Bob Pease promised me he'd fix them, but so far he hasn't.

But your circuit is, um, a tad unconventional. Why are you muxing the LM35 grounds? The grounds should be grounded!

John

Reply to
John Larkin

Don't switch the grounds, switch the hots instead. Or not. they only draw about 150uA each just leave them power on and switch the singals returning from the sensors.

That might be the source of your noise. Have you left them running overnight dry with no problems. If so, that eleminates electrical problems. next put them in the oven at the temperatures they are seeing in the bath. If that passes, put them in water over night and see if it happens.
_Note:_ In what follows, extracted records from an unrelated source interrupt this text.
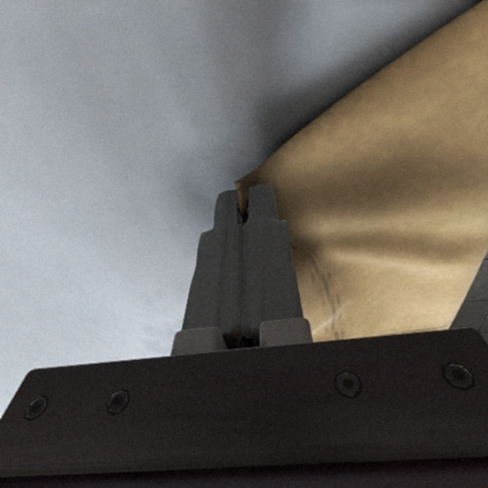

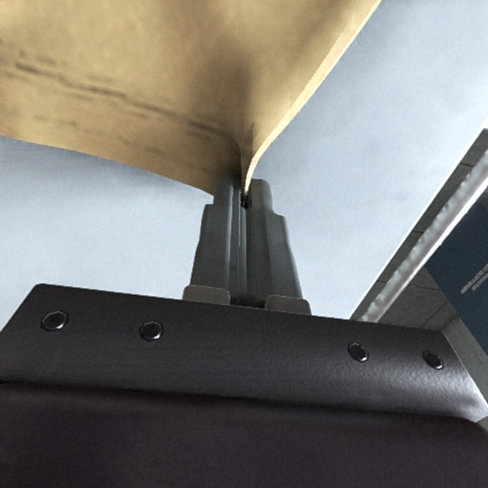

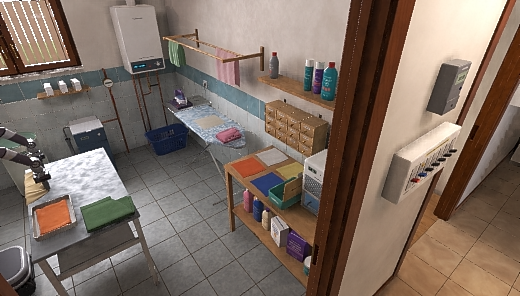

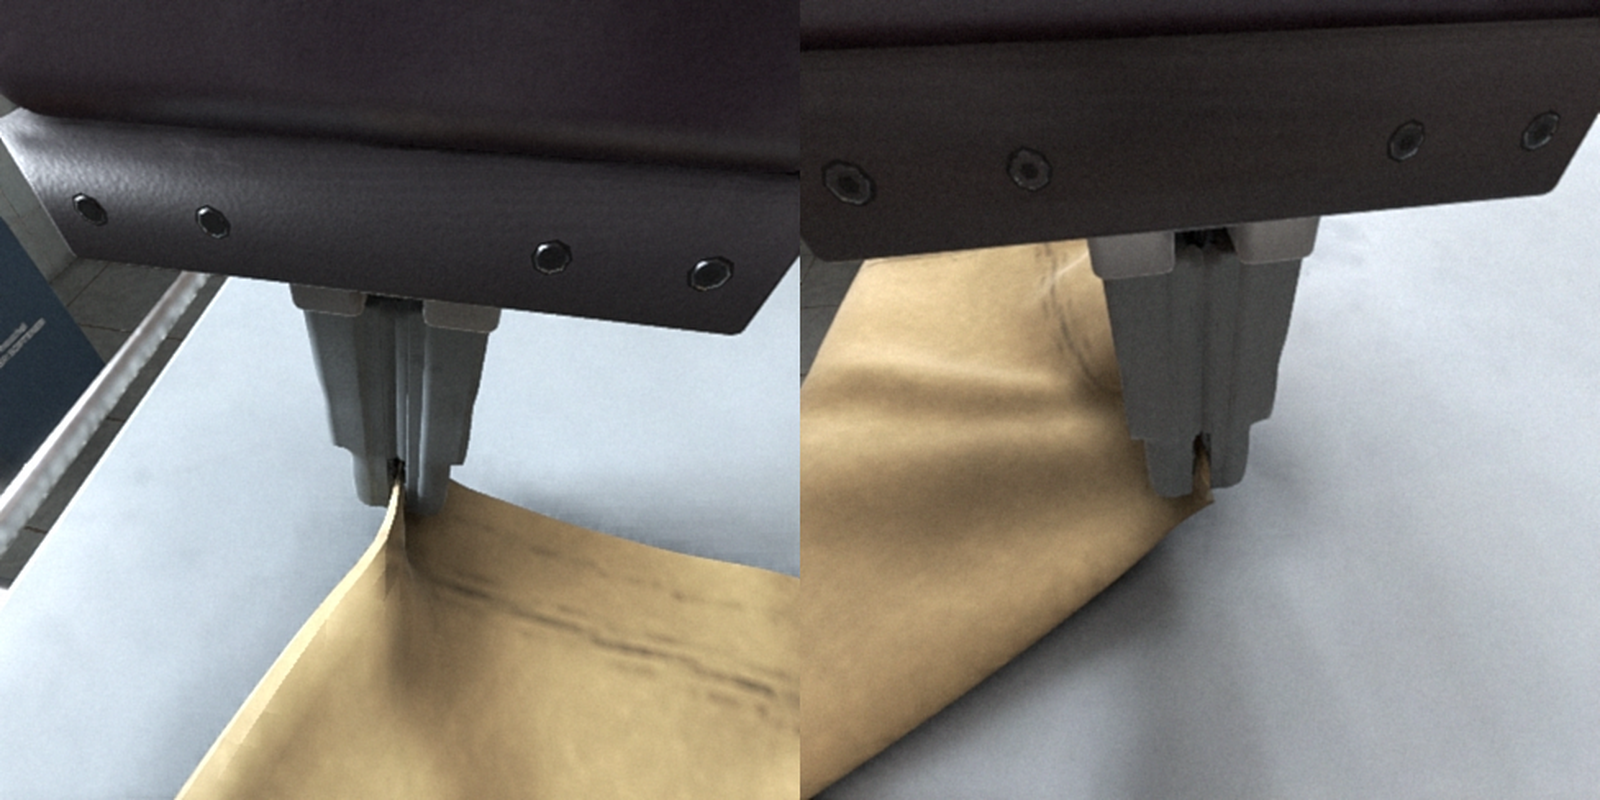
by process of elimiation you'll be abot to setup a situation that can repordice the problem and you'll have a narrower range of things to look at.

good luck

Reply to
mook Johnson

Maybe not, considering the way the inamp is connected.

Where's Genome when you need him?

Best regards, Spehro Pefhany

--
"it\'s the network..."                          "The Journey is the reward"
speff@interlog.com             Info for manufacturers: http://www.trexon.com
Embedded software/hardware/analog  Info for designers:  http://www.speff.com
Reply to
Spehro Pefhany

Well, the guy is a biologist, diver, and brewer, so we should take pity and help him out. One of us should post a cleaned-up circuit to abse.

John

Reply to
John Larkin

Hi All and thanks for all the replies:

As noted, I don't boast of electronics at the top of my skillset, so it's entirely possible that my circuit is a bad idea...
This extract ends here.